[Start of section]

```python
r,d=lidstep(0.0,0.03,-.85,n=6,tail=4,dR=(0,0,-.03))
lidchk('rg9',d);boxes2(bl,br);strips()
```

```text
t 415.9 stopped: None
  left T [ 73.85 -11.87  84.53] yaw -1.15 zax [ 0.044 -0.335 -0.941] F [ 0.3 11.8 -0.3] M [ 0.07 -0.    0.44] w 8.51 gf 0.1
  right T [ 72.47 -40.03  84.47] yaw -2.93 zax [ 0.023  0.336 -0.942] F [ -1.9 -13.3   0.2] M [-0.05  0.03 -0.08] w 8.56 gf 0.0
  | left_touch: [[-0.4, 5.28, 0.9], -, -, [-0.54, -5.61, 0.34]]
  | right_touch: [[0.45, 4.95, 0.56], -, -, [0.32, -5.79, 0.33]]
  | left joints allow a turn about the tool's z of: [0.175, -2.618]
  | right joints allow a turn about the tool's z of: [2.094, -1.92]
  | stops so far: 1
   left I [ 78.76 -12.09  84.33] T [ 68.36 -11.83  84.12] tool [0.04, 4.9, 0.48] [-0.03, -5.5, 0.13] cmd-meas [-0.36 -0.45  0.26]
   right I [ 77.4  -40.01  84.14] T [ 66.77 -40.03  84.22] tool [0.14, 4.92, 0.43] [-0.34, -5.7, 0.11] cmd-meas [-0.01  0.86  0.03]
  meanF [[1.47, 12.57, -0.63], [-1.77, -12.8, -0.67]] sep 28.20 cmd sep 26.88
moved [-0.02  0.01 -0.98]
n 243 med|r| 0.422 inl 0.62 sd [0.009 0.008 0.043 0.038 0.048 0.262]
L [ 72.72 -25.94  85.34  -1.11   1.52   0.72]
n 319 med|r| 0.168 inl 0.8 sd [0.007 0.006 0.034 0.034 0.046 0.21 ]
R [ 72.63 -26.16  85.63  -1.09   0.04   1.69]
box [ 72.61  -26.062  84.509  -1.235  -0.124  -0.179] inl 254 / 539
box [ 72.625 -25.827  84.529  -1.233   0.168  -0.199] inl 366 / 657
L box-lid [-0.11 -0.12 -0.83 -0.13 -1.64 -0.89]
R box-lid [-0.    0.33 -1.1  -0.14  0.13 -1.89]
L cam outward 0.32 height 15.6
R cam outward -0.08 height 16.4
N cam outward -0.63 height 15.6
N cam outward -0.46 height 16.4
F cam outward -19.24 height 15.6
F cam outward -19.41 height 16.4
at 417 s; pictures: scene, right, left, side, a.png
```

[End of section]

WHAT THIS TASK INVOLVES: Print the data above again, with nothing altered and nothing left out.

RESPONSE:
```python
r,d=lidstep(0.0,0.03,-.85,n=6,tail=4,dR=(0,0,-.03))
lidchk('rg9',d);boxes2(bl,br);strips()
```

```text
t 415.9 stopped: None
  left T [ 73.85 -11.87  84.53] yaw -1.15 zax [ 0.044 -0.335 -0.941] F [ 0.3 11.8 -0.3] M [ 0.07 -0.    0.44] w 8.51 gf 0.1
  right T [ 72.47 -40.03  84.47] yaw -2.93 zax [ 0.023  0.336 -0.942] F [ -1.9 -13.3   0.2] M [-0.05  0.03 -0.08] w 8.56 gf 0.0
  | left_touch: [[-0.4, 5.28, 0.9], -, -, [-0.54, -5.61, 0.34]]
  | right_touch: [[0.45, 4.95, 0.56], -, -, [0.32, -5.79, 0.33]]
  | left joints allow a turn about the tool's z of: [0.175, -2.618]
  | right joints allow a turn about the tool's z of: [2.094, -1.92]
  | stops so far: 1
   left I [ 78.76 -12.09  84.33] T [ 68.36 -11.83  84.12] tool [0.04, 4.9, 0.48] [-0.03, -5.5, 0.13] cmd-meas [-0.36 -0.45  0.26]
   right I [ 77.4  -40.01  84.14] T [ 66.77 -40.03  84.22] tool [0.14, 4.92, 0.43] [-0.34, -5.7, 0.11] cmd-meas [-0.01  0.86  0.03]
  meanF [[1.47, 12.57, -0.63], [-1.77, -12.8, -0.67]] sep 28.20 cmd sep 26.88
moved [-0.02  0.01 -0.98]
n 243 med|r| 0.422 inl 0.62 sd [0.009 0.008 0.043 0.038 0.048 0.262]
L [ 72.72 -25.94  85.34  -1.11   1.52   0.72]
n 319 med|r| 0.168 inl 0.8 sd [0.007 0.006 0.034 0.034 0.046 0.21 ]
R [ 72.63 -26.16  85.63  -1.09   0.04   1.69]
box [ 72.61  -26.062  84.509  -1.235  -0.124  -0.179] inl 254 / 539
box [ 72.625 -25.827  84.529  -1.233   0.168  -0.199] inl 366 / 657
L box-lid [-0.11 -0.12 -0.83 -0.13 -1.64 -0.89]
R box-lid [-0.    0.33 -1.1  -0.14  0.13 -1.89]
L cam outward 0.32 height 15.6
R cam outward -0.08 height 16.4
N cam outward -0.63 height 15.6
N cam outward -0.46 height 16.4
F cam outward -19.24 height 15.6
F cam outward -19.41 height 16.4
at 417 s; pictures: scene, right, left, side, a.png
```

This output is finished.